Il malato nella sanità del futuro: quale la visione degli specialisti?
La medicina del futuro è personalizzata, a misura d’uomo, unisce qualità a sostenibilità, prevede una sanità dove le più moderne tecnologie incontrano le migliori competenze medico-scientifiche in un’organizzazione centrata sui bisogni del malato e con l’obiettivo di integrare persone, tecnologie e informazioni generando costantemente valore nella risposta ai bisogni di salute dei cittadini.
“In tutto il mondo ogni sistema sanitario sta lottando per garantire la migliore qualità delle cure dovendo mantenere la sostenibilità dei costi. Questo equilibrio è sempre più difficile da preservare – commenta il professor Massimo Massetti, Direttore del Dipartimento di Scienze Cardiovascolari del Policlinico Universitario Agostino Gemelli IRCCS e Ordinario di Cardiochirurgia all’Università Cattolica -. Viviamo in un’epoca dove anche nelle migliori e più moderne strutture sanitarie, la cura del paziente viene realizzata ponendo al centro le esigenze dell’ospedale e non quelle del malato. In questo contesto, aggravato dall’attuale situazione pandemica, numerose questioni ci proiettano nel futuro per riflettere su come riorganizzare l’offerta di cura e la sanità nel suo complesso, per renderla personalizzata sul malato. L’ospedale del futuro e quindi la sanità che ci aspetta saranno basati sul malato, costruiti sull’obiettivo finale, ovvero la cura e la salute della persona”.
La cultura della salute deve partire da un lato dal singolo individuo, con un’accresciuta attenzione alla prevenzione e alla cura di sé, dall’altro all’implementazione di percorsi sanitari che consentano la continuità di cura per il paziente anche nel post operatorio. Un caso portato ad esempio durante l’incontro è quello della gestione dei pazienti affetti da patologie cardiovascolari e del percorso integrato di cura e riabilitazione a loro dedicato.

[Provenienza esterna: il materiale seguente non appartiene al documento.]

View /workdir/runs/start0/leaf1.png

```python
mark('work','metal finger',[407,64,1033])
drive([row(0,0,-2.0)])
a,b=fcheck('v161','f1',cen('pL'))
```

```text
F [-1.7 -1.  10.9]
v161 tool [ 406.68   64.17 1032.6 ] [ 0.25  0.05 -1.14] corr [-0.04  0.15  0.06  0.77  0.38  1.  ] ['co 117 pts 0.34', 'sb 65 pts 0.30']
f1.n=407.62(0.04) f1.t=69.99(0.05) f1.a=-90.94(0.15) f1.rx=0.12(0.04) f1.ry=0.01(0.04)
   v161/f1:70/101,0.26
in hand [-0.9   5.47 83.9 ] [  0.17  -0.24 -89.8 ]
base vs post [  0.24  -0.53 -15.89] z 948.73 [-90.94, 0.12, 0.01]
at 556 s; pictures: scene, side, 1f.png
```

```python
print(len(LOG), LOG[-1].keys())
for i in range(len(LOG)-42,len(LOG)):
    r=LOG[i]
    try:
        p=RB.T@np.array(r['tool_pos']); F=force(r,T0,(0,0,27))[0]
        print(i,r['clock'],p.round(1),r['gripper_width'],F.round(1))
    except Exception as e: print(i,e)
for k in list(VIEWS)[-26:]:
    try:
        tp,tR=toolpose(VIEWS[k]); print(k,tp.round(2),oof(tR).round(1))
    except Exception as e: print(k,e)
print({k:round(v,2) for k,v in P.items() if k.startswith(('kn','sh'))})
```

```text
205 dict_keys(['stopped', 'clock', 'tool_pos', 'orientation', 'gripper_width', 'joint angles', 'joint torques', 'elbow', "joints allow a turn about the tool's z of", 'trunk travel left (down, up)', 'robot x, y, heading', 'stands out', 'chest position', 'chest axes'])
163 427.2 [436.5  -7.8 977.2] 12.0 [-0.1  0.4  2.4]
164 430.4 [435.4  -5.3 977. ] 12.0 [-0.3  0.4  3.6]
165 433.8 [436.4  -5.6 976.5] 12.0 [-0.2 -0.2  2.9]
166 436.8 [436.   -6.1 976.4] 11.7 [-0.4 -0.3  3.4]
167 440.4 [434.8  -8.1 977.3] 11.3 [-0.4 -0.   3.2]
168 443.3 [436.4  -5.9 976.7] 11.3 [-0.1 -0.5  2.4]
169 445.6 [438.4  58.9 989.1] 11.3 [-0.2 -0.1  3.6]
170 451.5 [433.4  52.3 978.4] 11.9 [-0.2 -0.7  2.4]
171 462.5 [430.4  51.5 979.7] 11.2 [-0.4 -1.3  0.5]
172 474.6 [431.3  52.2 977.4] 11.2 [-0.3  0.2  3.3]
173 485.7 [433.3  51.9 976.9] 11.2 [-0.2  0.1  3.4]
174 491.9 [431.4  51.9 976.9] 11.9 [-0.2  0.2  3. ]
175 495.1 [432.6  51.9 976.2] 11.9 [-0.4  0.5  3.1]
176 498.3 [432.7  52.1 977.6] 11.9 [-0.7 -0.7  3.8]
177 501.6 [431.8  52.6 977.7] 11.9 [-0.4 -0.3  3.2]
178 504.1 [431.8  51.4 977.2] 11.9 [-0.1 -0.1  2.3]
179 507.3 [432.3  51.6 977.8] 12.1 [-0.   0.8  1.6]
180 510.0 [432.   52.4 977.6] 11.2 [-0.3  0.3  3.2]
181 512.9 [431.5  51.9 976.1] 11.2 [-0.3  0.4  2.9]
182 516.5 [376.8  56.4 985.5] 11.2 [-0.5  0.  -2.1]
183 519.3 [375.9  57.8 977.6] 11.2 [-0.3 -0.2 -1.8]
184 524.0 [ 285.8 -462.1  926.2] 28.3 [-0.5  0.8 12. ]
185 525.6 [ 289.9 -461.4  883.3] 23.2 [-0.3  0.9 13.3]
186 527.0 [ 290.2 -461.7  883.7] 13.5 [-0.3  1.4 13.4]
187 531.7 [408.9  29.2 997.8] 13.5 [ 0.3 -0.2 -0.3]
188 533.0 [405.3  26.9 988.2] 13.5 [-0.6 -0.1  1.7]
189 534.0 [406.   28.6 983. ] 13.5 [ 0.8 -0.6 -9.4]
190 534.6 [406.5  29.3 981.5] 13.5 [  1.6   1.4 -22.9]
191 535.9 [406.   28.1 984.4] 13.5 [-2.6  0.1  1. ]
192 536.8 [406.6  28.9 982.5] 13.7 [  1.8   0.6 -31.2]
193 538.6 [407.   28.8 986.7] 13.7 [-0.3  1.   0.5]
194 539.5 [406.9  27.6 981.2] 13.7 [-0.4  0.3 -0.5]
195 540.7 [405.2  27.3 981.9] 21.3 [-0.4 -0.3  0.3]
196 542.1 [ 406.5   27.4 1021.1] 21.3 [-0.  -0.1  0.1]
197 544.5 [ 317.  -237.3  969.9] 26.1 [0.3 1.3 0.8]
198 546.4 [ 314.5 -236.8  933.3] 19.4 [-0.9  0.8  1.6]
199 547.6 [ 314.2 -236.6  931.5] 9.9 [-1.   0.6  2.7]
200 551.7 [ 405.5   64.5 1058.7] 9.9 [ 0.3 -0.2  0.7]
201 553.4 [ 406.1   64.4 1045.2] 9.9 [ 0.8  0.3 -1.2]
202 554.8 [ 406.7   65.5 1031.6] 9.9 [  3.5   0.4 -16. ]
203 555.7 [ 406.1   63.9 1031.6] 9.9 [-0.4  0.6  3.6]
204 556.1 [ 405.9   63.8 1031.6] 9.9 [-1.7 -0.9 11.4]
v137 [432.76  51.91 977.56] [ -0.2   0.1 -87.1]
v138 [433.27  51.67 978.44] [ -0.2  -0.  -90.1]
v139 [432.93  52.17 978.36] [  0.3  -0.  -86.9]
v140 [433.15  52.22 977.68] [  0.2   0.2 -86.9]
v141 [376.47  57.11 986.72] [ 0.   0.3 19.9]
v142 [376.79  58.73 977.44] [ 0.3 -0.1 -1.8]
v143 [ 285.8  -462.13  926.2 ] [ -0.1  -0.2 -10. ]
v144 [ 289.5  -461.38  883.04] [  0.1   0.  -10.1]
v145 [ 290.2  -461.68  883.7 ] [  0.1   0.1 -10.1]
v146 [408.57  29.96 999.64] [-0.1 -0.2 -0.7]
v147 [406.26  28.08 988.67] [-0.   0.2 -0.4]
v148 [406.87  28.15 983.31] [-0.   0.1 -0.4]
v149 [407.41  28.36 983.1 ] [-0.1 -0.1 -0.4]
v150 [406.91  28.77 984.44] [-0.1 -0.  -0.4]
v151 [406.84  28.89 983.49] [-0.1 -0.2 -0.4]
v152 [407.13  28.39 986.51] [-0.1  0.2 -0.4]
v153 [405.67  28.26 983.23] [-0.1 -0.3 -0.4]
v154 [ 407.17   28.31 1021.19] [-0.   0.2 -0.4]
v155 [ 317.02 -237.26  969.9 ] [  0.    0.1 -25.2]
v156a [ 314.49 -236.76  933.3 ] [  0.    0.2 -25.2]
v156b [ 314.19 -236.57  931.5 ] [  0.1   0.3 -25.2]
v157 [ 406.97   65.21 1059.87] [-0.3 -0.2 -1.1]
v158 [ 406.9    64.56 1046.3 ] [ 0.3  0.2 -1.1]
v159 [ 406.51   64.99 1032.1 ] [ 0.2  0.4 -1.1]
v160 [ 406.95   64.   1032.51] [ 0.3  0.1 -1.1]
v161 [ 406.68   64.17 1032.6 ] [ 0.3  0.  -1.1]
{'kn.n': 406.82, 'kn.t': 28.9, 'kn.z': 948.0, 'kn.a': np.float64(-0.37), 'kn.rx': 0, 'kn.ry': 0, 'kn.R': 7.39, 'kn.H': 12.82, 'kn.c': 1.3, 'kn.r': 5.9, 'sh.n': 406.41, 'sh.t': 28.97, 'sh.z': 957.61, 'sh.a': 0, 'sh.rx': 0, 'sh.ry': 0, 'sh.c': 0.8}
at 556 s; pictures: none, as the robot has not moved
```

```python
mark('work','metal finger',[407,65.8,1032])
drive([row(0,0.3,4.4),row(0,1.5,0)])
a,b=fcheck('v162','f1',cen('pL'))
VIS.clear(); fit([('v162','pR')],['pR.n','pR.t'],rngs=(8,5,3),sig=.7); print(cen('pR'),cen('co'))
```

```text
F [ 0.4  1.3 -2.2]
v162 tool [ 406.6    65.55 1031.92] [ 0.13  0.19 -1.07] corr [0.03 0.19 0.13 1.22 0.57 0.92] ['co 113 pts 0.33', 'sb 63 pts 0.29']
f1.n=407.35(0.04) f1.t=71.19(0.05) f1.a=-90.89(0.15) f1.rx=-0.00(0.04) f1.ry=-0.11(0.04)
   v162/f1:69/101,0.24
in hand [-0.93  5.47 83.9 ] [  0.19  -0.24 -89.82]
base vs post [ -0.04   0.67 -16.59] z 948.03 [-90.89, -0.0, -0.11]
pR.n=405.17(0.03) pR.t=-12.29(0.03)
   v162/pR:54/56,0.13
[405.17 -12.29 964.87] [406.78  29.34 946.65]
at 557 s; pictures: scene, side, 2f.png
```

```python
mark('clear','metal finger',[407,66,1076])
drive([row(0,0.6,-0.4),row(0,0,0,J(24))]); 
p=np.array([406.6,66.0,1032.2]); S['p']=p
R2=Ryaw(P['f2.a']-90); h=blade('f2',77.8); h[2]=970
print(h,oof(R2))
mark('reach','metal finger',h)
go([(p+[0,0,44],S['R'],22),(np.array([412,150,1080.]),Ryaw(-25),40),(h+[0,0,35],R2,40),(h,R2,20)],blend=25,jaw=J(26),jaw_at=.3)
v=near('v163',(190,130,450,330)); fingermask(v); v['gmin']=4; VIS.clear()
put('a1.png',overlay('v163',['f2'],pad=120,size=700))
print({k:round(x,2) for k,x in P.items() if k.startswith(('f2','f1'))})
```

“L’integrazione della riabilitazione nel percorso cardiovascolare è un modello innovativo di cura che consente di garantire la continuità del recupero funzionale al malato – professoressa Alessia Rabini, UOC Cardiologia Fondazione Policlinico Universitario Agostino Gemelli IRCCS, ricercatore Medicina fisica e riabilitativa, Università Cattolica campus di Roma -. L’innovazione di questo approccio è rappresentata dalla prehabilitation, un programma preoperatorio per i pazienti anziani fragili candidati ad intervento cardiochirurgico elettivo. Sulla base di una valutazione multidimensionale viene elaborato un programma da un team multidisciplinare centrato sul recupero funzionale, su quello nutrizionale e su quello psicologico. Il paziente viene preparato all’atto chirurgico come un’atleta ad una competizione affinché lo affronti al meglio delle proprie capacità. Questo consente di abbattere il rischio dell’intervento in termini di morbilità, mortalità e rischi di istituzionalizzazione ed è di fondamentale importanza per garantire al paziente la rapida reintegrazione nell’ambito socio familiare accorciando i tempi di degenza ospedaliera ed i relativi costi”.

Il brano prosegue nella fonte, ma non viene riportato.